早期退職プログラムを導入する会社は、プログラムを社内に発表後、応募期間を短く設定します。また、応募が想定されている人数よりもかなり少ない数に募集枠を設定することで、社員の応募への心理を煽る手法をとる場合すらあります。自社の社員が会社へのロイヤリティーや仕事へのやりがいを感じていないことを見透かし、あくまでも金銭的メリットを前面に出して決断を急がせる手法を取る会社もあります。

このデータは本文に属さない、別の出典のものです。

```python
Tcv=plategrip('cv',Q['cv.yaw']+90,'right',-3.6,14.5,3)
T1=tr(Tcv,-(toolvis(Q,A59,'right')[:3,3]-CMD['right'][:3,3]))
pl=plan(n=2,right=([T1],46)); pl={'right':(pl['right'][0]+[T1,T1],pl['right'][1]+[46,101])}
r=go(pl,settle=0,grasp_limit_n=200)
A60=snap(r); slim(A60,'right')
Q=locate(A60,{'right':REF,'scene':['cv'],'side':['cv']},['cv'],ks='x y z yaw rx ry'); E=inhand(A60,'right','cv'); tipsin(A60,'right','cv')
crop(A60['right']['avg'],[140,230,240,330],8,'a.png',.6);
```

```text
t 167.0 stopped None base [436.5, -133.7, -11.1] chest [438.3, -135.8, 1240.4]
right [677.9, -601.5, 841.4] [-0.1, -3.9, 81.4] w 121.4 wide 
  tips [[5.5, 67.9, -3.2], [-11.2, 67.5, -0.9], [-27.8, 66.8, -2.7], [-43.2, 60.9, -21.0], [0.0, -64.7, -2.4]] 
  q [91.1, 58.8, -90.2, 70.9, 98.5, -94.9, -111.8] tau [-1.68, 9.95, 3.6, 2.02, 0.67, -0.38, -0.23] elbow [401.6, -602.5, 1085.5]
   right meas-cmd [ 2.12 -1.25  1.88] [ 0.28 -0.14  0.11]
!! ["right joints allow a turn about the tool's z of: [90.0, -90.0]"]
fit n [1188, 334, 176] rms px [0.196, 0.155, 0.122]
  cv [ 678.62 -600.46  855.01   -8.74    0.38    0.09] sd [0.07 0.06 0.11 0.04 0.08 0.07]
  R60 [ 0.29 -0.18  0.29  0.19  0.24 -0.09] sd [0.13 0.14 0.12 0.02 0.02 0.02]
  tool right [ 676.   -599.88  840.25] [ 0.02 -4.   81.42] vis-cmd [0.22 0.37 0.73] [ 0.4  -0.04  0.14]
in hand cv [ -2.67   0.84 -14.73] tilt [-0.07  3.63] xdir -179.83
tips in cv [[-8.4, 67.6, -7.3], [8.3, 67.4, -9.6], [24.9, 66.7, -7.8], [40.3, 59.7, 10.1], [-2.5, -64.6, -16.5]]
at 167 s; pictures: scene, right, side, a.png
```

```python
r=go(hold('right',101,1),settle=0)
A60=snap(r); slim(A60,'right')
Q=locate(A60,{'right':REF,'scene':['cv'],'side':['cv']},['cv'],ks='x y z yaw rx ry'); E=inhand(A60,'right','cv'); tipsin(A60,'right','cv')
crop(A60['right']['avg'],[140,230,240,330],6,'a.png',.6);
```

確かに、金銭的なメリットは大きいでしょう。最近は昇給もボーナスもさっぱりだった事業環境であったにもかかわらず、早期退職制度に応募すれば給与の3カ月相当から、多いケースでは24カ月相当まで、通常の退職金に積み増して会社が払ってくれる場合もあります。まさに、大盤振る舞いといってもいいでしょう。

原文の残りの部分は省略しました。